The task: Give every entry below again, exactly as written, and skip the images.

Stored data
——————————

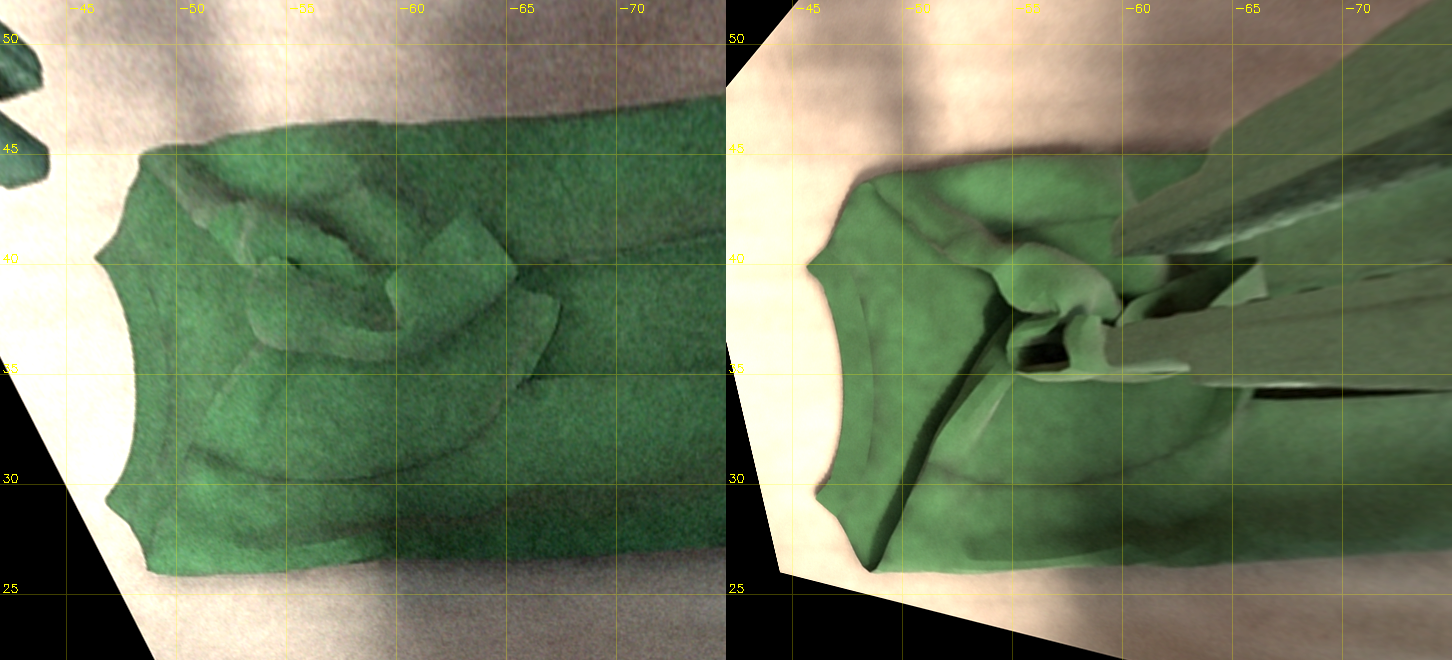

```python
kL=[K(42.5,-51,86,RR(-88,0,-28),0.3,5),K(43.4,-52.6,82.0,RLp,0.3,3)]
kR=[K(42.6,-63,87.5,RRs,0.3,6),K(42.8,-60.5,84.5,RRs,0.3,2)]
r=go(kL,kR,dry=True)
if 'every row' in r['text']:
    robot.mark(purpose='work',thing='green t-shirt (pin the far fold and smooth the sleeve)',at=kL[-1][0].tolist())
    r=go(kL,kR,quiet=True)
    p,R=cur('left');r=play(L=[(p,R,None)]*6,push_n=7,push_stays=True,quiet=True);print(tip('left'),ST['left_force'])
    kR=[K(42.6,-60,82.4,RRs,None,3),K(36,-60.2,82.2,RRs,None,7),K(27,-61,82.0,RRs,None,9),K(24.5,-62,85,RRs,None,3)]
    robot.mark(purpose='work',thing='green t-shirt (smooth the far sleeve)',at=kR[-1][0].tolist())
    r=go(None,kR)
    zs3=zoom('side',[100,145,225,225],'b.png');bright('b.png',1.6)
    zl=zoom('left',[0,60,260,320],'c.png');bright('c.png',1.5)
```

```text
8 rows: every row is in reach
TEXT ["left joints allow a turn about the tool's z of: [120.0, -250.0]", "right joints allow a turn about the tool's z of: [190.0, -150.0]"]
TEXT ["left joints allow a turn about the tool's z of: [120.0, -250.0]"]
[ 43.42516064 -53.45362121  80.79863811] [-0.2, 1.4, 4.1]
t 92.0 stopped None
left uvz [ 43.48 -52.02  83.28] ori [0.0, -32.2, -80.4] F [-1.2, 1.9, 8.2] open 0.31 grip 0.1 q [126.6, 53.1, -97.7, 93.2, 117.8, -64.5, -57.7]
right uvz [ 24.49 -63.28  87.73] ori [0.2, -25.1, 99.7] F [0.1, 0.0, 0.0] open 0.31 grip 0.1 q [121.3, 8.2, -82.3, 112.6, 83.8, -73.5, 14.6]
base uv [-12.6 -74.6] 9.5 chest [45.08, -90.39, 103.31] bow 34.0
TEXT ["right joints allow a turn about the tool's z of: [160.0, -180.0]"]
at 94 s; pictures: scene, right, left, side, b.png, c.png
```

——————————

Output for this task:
```python
kL=[K(42.5,-51,86,RR(-88,0,-28),0.3,5),K(43.4,-52.6,82.0,RLp,0.3,3)]
kR=[K(42.6,-63,87.5,RRs,0.3,6),K(42.8,-60.5,84.5,RRs,0.3,2)]
r=go(kL,kR,dry=True)
if 'every row' in r['text']:
    robot.mark(purpose='work',thing='green t-shirt (pin the far fold and smooth the sleeve)',at=kL[-1][0].tolist())
    r=go(kL,kR,quiet=True)
    p,R=cur('left');r=play(L=[(p,R,None)]*6,push_n=7,push_stays=True,quiet=True);print(tip('left'),ST['left_force'])
    kR=[K(42.6,-60,82.4,RRs,None,3),K(36,-60.2,82.2,RRs,None,7),K(27,-61,82.0,RRs,None,9),K(24.5,-62,85,RRs,None,3)]
    robot.mark(purpose='work',thing='green t-shirt (smooth the far sleeve)',at=kR[-1][0].tolist())
    r=go(None,kR)
    zs3=zoom('side',[100,145,225,225],'b.png');bright('b.png',1.6)
    zl=zoom('left',[0,60,260,320],'c.png');bright('c.png',1.5)
```

```text
8 rows: every row is in reach
TEXT ["left joints allow a turn about the tool's z of: [120.0, -250.0]", "right joints allow a turn about the tool's z of: [190.0, -150.0]"]
TEXT ["left joints allow a turn about the tool's z of: [120.0, -250.0]"]
[ 43.42516064 -53.45362121  80.79863811] [-0.2, 1.4, 4.1]
t 92.0 stopped None
left uvz [ 43.48 -52.02  83.28] ori [0.0, -32.2, -80.4] F [-1.2, 1.9, 8.2] open 0.31 grip 0.1 q [126.6, 53.1, -97.7, 93.2, 117.8, -64.5, -57.7]
right uvz [ 24.49 -63.28  87.73] ori [0.2, -25.1, 99.7] F [0.1, 0.0, 0.0] open 0.31 grip 0.1 q [121.3, 8.2, -82.3, 112.6, 83.8, -73.5, 14.6]
base uv [-12.6 -74.6] 9.5 chest [45.08, -90.39, 103.31] bow 34.0
TEXT ["right joints allow a turn about the tool's z of: [160.0, -180.0]"]
at 94 s; pictures: scene, right, left, side, b.png, c.png
```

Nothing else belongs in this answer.